Narayan, in the matter of Elexsys Energy Pty Ltd (Receivers and Managers Appointed) [2026] FCA 536
In its first win as a newly merged firm, Mitry Emerson Lewis has successfully acted for Marketlend Pty Ltd (Marketlend) in proceedings before the Federal Court of Australia. In Narayan, in the matter of Elexsys Energy Pty Ltd (Receivers and Managers Appointed) [2026] FCA 536, Justice Shariff upheld Marketlend's entitlement to enforce its security interest and seize eight large commercial batteries valued at approximately $1.99 million from the defendants, rejecting the defendants' competing claims of ownership. The decision provides important guidance on the enforcement of security interests under the Personal Property Securities Act 2009 (Cth) (the PPS Act) and the limits of retention of title clauses in the PPSA era.
Background
Marketlend is a lender and financier that had entered into a series of trade credit agreements and general security deeds with Elexsys Energy Pty Ltd (Elexsys Energy) between 2017 and 2021. Marketlend registered its security interests on the Personal Property Securities Register (PPSR).
By June 2023, Elexsys Energy had defaulted under multiple facilities, with total debts exceeding $2.6 million. In October 2023, Marketlend appointed Edwin Narayan and Domenico Calabretta as Receivers and Managers of Elexsys Energy (Receivers).
At the centre of the dispute was the issue of ownership of eight commercial-grade batteries, each a "Battery = CATL 233kW/233kWh" (the CATL Batteries) which were recorded in Elexsys Energy's own books at approximately $1.99 million. The Receivers sought to seize and realise those batteries as collateral under Marketlend's registered security.
The Competing Claims
Two defendants resisted the Receivers' claims.

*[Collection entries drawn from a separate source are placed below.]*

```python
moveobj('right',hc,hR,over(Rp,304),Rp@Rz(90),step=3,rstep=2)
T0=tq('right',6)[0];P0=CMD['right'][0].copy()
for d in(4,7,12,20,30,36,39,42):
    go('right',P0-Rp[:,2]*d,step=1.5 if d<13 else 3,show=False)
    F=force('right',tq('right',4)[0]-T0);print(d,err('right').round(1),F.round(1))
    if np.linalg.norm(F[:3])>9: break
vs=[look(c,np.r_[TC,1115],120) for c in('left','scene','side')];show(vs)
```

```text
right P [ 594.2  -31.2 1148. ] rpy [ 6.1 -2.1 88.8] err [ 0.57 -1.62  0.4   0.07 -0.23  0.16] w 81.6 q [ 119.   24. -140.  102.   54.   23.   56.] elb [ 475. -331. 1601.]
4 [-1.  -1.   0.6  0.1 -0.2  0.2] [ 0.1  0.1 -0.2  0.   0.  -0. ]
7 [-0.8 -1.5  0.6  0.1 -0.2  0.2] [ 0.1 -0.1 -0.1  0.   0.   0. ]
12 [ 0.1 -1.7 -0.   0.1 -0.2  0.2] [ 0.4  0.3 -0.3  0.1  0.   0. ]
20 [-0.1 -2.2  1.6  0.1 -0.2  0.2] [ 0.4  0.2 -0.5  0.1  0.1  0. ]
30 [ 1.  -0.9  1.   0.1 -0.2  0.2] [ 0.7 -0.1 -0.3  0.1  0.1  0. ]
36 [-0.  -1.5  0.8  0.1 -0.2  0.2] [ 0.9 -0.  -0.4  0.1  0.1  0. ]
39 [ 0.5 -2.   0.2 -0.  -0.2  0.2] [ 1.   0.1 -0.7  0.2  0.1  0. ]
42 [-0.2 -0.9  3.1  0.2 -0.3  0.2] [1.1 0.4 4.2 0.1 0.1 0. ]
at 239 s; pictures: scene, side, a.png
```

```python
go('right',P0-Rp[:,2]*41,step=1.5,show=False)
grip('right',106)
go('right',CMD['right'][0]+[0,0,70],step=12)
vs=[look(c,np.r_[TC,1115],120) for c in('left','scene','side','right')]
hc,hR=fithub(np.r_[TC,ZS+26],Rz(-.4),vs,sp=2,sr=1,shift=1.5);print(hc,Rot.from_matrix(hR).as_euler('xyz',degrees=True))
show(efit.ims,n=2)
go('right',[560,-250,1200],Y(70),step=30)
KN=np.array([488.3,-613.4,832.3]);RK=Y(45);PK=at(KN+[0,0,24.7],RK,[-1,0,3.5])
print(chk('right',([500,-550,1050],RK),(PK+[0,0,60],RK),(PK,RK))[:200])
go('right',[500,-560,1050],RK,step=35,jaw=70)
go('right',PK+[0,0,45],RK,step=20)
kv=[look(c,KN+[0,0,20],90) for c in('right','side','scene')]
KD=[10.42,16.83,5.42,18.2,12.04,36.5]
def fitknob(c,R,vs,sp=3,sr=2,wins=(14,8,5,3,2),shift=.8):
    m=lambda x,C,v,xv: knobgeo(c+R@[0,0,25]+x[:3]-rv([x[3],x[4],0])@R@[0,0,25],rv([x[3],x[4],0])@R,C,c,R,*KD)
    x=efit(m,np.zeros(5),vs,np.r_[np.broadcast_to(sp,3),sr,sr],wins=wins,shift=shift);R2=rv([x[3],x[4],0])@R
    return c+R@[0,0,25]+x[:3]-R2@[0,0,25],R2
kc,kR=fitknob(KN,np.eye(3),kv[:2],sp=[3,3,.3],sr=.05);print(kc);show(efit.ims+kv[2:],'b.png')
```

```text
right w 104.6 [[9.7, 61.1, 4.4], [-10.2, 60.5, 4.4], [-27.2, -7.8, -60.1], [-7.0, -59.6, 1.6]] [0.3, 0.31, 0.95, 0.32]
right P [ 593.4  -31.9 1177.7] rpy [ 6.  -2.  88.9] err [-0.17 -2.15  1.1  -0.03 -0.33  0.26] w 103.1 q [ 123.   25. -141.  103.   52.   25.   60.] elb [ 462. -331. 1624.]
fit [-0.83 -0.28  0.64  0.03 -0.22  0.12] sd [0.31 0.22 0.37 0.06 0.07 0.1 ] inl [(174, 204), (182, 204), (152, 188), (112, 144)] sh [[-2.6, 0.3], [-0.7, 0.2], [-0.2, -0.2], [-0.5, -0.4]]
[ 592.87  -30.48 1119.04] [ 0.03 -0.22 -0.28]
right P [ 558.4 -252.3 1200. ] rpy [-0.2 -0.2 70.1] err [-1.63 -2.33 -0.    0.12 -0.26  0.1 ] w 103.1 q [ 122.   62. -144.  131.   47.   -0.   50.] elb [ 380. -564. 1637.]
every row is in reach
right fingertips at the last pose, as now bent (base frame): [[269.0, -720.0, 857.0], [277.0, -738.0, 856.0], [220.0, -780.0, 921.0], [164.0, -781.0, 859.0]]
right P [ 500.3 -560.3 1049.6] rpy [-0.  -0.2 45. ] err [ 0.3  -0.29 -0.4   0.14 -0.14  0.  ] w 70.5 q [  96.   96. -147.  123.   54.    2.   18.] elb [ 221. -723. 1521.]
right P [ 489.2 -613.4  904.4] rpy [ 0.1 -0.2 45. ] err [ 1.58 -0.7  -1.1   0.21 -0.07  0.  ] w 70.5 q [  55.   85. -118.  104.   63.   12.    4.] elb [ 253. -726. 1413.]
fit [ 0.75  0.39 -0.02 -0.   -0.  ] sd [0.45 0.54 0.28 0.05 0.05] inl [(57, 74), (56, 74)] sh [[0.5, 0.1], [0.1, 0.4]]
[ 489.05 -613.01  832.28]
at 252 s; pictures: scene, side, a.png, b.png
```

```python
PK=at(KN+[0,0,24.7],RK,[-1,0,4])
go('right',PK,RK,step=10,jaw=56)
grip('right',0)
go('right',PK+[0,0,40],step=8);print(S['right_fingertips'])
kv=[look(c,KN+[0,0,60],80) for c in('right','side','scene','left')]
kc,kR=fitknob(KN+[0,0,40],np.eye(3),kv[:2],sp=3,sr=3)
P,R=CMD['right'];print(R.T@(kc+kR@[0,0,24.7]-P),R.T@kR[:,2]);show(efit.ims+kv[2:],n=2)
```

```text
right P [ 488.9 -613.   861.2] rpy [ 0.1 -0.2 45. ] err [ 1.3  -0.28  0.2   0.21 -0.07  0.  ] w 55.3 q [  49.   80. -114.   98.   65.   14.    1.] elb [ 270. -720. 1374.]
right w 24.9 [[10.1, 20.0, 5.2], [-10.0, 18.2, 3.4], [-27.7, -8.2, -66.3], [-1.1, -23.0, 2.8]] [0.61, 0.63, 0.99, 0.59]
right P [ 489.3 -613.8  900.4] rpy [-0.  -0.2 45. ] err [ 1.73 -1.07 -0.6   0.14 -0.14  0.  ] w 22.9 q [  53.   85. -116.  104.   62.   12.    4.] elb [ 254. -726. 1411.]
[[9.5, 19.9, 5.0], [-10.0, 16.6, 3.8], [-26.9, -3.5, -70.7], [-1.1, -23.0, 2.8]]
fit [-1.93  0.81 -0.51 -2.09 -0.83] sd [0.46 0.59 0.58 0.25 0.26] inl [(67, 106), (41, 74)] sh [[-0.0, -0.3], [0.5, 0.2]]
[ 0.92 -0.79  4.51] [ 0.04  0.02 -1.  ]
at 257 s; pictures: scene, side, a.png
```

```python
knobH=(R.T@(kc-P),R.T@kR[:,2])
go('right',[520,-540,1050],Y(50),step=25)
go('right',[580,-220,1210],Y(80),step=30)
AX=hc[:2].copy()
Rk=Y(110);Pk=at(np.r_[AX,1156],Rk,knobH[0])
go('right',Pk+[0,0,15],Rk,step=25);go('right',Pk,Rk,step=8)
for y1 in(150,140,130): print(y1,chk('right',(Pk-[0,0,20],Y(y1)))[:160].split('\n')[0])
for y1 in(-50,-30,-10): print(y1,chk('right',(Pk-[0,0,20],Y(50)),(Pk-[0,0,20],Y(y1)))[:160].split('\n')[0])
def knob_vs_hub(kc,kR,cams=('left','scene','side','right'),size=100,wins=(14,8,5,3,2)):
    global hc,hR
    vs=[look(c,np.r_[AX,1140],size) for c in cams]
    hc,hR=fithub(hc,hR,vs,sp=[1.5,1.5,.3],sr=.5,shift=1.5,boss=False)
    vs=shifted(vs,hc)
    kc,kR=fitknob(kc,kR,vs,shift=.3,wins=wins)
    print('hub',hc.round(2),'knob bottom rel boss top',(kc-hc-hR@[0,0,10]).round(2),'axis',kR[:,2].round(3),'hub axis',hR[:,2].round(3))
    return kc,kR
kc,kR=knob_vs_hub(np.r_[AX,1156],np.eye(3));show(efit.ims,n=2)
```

The second defendant, Mr Holcombe (a director of Elexsys Energy), claimed he had personally acquired the CATL Batteries from Elexsys Energy before the Receivers were appointed.
The third defendant, Ocean Energy Pty Ltd (Ocean Energy), had originally supplied the CATL Batteries to Elexsys Energy but alleged they had not been paid. Ocean Energy claimed that it had never transferred ownership to Elexsys Energy because its invoices contained a "retention of title" clause, which stated that title would only pass once the purchase price was paid in full.
Both defendants contended, on that basis, that the CATL Batteries were never Elexsys Energy's property to charge in favour of Marketlend.
The Proceeding before Shariff J
Shariff J rejected both claims and upheld Marketlend's entitlement to seize the CATL Batteries.
In doing so, his Honour focused on the following key issues.
The retention of title invoices were not genuine. Ocean Energy tendered invoices purporting to contain a retention of title notation. However, the Receivers produced two other versions of the same invoices from Elexsys Energy's own business records, neither of which contained any such notation. More significantly, the metadata of the invoices tendered by the defendants revealed that the retention of title notation had been added as a text box by an edit made on or about 25 September 2025, nearly four years after the invoices were originally issued. No explanation was offered by the defendants for this modification. His Honour did not accept the veracity of the invoices.
The PPS Act protected Marketlend in any event. Even if the veracity of the invoices of Ocean Energy had been accepted by Justice Shariff , the result would have been the same. Under s 19(5) of the PPS Act, a grantor is taken to have rights in goods which were sold under a conditional sale agreement the moment it takes possession. This meant that Elexsys Energy had a right to deal with the goods, including the ability to grant a charge over the goods in favour of Marketlend, even if Ocean Energy retained title to the CATL Batteries. After registering its security interest, Marketlend then has the ability to enforce its security interest against Elexsys Energy.
. Further, as Marketlend's security interest had been registered on the PPSR well before any alleged sale of the CATL Batteries from Elexsys Energy to Mr Holcombe, Mr Holcombe’s alleged acquisition of the batteries was subject to Marketlend's security.
The Proceeding is a reminder of the importance of registering security interests over personal property without delay. Marketlend successfully did this, and therefore even if Ocean Energy or Mr Holcombe had been found to be the owners of the CATL Batteries, Marketlend remained entitled to enforce its security interest in priority to the rights of Ocean Energy or Mr Holcombe to the goods.
How Can a Secured Creditor Seize Collateral?
Section 123(1) of the PPS Act provides a "self-help" remedy, entitling a secured party to seize collateral by any method permitted by law, if the debtor is in default under the security agreement.
The Court has the power to make supporting declaratory and injunctive orders to facilitate a secured party exercising that right, including restraining the debtor from preventing seizure. Justice Shariff made those orders in Marketlend's favour, allowing Marketlend to the CATL Batteries from Ocean Energy and sell them to recover monies owing to it by Elexsys Energy.